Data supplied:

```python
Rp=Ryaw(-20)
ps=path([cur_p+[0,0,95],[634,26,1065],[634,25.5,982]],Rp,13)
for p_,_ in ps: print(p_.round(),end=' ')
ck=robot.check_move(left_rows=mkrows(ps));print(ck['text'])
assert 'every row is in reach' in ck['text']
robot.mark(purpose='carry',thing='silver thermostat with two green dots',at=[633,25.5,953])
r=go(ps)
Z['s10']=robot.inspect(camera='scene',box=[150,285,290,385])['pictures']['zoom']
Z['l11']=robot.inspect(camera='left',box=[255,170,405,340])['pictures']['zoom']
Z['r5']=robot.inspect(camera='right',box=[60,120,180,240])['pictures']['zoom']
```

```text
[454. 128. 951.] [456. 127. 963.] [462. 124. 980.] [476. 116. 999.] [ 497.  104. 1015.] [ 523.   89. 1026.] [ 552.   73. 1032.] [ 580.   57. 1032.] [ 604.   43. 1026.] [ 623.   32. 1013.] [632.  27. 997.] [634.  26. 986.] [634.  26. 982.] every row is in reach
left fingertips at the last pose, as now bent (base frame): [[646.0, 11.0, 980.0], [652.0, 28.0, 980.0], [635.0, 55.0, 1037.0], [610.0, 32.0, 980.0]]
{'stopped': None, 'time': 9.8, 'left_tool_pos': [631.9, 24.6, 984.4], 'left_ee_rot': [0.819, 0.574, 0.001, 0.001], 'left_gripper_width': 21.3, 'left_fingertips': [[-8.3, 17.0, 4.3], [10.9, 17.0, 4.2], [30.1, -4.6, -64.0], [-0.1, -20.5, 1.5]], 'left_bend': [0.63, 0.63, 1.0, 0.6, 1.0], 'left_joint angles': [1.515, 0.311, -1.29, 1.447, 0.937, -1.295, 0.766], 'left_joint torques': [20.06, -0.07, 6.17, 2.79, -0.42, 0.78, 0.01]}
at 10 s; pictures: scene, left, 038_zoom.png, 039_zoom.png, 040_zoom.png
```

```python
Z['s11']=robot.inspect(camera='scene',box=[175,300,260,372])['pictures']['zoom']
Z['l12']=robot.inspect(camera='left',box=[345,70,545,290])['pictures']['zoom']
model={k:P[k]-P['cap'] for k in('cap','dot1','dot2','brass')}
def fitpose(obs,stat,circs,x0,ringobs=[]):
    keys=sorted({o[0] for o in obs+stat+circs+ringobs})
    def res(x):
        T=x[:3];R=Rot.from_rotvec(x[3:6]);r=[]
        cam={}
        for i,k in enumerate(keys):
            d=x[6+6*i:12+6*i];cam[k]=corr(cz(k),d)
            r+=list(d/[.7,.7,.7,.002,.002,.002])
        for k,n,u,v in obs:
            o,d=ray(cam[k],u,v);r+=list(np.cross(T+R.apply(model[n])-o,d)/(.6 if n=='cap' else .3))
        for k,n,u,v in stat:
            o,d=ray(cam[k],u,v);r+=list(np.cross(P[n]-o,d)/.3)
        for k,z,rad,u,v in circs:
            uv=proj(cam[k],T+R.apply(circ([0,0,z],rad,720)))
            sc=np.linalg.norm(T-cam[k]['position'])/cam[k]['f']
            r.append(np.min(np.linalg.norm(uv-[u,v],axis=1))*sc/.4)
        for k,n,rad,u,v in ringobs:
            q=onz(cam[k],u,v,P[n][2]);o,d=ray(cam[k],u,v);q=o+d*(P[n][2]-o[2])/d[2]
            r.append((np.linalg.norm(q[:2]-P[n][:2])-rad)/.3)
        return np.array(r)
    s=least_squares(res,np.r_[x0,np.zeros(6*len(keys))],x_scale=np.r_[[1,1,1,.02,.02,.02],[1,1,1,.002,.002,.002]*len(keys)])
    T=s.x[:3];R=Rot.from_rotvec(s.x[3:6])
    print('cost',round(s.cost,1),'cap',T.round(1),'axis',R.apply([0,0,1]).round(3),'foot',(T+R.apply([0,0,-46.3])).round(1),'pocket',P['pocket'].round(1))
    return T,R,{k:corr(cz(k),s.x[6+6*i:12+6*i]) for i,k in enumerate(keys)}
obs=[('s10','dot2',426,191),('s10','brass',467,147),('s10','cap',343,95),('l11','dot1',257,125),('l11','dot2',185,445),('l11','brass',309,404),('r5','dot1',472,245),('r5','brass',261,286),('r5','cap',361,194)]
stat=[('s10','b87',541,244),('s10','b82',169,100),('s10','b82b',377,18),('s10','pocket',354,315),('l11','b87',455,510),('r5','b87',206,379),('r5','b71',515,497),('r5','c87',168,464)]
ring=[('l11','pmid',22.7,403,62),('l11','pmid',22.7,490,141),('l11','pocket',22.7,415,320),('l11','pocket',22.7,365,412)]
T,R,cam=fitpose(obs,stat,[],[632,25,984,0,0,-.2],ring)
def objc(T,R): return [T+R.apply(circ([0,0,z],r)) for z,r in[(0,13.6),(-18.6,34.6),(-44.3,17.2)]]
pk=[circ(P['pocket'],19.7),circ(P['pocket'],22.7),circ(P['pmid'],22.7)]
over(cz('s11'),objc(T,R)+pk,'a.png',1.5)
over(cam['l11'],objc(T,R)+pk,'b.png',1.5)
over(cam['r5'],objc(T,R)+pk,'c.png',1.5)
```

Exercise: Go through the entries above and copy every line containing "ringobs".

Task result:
def fitpose(obs,stat,circs,x0,ringobs=[]):
    keys=sorted({o[0] for o in obs+stat+circs+ringobs})
        for k,n,rad,u,v in ringobs:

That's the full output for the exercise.